The photo that I landed on at the end of the sequence is one that I think best captures the sights and atmosphere of the market, with the colourful produce as a strong foreground and the people milling around in the background. Whilst the produce is clearly the focus, the background covers a cross-section of the types of people that frequent the market – stallholders, customers, commuters, cafe diners, even a cleaner. This may not mean much to most viewers, but to me it captures the atmosphere of the market really well.

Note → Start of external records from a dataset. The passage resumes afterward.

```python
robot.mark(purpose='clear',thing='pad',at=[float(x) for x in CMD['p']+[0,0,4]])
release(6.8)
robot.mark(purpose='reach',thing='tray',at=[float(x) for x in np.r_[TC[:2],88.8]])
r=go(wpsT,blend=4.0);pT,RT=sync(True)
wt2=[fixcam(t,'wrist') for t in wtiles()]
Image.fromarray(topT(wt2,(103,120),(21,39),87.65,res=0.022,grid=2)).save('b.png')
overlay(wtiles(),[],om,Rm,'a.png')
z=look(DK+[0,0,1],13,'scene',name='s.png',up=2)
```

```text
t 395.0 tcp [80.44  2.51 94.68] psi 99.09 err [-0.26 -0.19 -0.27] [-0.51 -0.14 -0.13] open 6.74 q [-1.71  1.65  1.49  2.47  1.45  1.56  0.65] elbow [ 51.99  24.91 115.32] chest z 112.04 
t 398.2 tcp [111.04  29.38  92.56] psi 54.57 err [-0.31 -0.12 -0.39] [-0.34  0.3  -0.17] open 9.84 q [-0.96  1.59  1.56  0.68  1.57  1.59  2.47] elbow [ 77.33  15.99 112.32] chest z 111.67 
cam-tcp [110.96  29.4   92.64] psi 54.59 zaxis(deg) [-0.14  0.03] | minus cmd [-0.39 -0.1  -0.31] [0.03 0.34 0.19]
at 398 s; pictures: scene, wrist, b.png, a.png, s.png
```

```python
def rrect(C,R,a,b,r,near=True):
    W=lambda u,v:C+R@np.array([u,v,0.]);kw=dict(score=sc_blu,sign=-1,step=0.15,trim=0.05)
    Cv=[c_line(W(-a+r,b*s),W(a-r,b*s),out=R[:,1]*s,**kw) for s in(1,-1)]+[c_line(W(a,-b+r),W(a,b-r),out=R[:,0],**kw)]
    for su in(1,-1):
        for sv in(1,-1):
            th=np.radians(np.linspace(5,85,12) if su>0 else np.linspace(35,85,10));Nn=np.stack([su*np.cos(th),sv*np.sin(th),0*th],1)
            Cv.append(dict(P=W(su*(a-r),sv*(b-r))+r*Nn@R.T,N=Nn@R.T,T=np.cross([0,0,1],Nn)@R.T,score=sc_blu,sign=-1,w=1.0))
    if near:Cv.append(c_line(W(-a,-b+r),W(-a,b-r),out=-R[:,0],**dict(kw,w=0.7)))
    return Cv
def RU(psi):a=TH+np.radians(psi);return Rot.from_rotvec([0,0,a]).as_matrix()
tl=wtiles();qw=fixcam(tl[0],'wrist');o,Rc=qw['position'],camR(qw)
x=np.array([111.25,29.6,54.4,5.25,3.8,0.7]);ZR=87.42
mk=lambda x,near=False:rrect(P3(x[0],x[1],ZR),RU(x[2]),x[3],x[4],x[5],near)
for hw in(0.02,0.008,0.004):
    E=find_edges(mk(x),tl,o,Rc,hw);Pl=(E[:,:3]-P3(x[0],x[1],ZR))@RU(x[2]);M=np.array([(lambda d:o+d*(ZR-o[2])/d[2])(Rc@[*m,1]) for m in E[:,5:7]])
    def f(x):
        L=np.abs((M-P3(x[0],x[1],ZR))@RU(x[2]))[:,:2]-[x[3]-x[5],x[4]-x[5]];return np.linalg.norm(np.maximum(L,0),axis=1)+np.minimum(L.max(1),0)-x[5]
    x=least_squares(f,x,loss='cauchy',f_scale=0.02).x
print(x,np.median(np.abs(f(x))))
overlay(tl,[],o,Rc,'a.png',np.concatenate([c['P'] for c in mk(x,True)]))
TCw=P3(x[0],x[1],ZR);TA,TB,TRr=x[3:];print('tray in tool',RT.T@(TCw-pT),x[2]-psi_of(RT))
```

The market at Cours Saleya, May 2013

The market at Cours Saleya, May 2013

In the final photo I reduced the highlights in the top portion of the image, as they were blown to white in the original.

What I’ve learned:

If you’ll pardon the pun, this was real eye-opener. I thought I already took in my surroundings looking for potential photo opportunities, but literally holding the viewfinder to your eye (even if it feels unnatural at first) gives you a much stronger feeling for how the image will turn out. By fixing a frame around the image before you even decide to click the shutter you realise how much or how little of the subject you’re going to get in shot, and what the end result is going to look like.

I found it a little odd to capture all the ‘not quite right’ shots as some of these I’d have rejected at the time. It felt even odder to post the ‘outtakes’ here as I’m usually quite selective about what I publish! But I appreciate that part of the exercise is to capture what didn’t work in addition to what did.